Case Presentation: A 64 year old man with a history of membranous nephropathy on tacrolimus and recent cerebral arteriovenous malformation (AVM) repair, with stent placement seven months prior, presented to the emergency room with one day of progressive lethargy, frontal headache, photophobia, and confusion with subjective fevers and nausea.His vitals on presentation were significant for a temperature of 99.9 F, heart rate of 105, blood pressure of 185/87 and breathing at a rate of 16 per minute with 96% oxygen saturation on room air. His exam was significant for being oriented to name and year, no focal neurologic signs and negative meningeal signs. Initial labs showed an acute on chronic kidney injury and a CT head with concern for small hemorrhage in the right occipital lobe. Lumbar puncture was not performed due to agitation and the patient was treated empirically for meningitis, hypertensive emergency and intracranial hemorrhage.
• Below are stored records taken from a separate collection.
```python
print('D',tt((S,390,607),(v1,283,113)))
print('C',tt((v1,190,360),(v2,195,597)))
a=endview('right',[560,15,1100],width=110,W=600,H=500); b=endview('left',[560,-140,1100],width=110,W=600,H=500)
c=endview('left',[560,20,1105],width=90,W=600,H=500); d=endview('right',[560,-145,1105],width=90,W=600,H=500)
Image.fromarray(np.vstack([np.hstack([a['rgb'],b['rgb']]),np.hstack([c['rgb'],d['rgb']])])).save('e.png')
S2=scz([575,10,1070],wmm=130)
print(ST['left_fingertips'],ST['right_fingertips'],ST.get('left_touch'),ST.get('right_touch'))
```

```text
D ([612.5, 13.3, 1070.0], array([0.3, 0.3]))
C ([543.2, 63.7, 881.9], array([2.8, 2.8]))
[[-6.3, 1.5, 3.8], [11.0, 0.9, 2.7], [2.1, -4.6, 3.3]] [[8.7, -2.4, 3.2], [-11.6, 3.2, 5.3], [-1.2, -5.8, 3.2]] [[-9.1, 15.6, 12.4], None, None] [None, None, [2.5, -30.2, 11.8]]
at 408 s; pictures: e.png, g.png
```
Over the next two days the patient’s blood pressure and agitation were controlled. A MRI/MRV was performed and showed hyperintense signaling in bilateral posterior parietal and occipital lobes, right temporal lobe and right frontoparietal region consistent with posterior reversible encephalopathy syndrome (PRES). The patient was also noted to have worsening anemia from 10.6 on admission to 7.2 mg/dl with moderate schistocytes on peripheral smear, thrombocytopenia, low haptoglobin and elevated lactate dehydrogenase consistent with microangiopathic hemolytic anemia (MAHA).
The patient’s encephalopathy and MAHA resolved with blood pressure control and was subsequently taken off of antibiotics and tacrolimus with discharge on day 5.
Discussion: Tacrolimus is a calcineurin inhibitor that is used in patients with idiopathic membranous nephropathy. Tacrolimus has multiple side effects, one that is significant for this case is hypertension. It was determined that the patient’s hypertensive emergency was caused by tacrolimus’ effect on blood pressure regulation. This loss of blood pressure regulation then lead to subcortical vasogenic brain edema causing PRES as seen by the patient’s headache, changes in mental status, acute kidney injury and MRI findings. The concurrent hypertensive emergency also led to the subsequent MAHA potentially also due to damage to vascular wall and thus sheering of the red blood cells. There was concern for thrombotic thrombocytopenic purpura, which would necessitate plasma exchange, however given the resolution of symptoms and laboratory findings with blood pressure control hypertensive emergency was determined to be the etiology.
Conclusions: Tacrolimus can lead to hypertensive emergency and subsequently PRES and MAHA. It is important for the primary physician to recognize these reversible but serious complications caused by tacrolimus when identifying patients who present with acute undifferentiated encephalopathy and uncontrolled hypertension.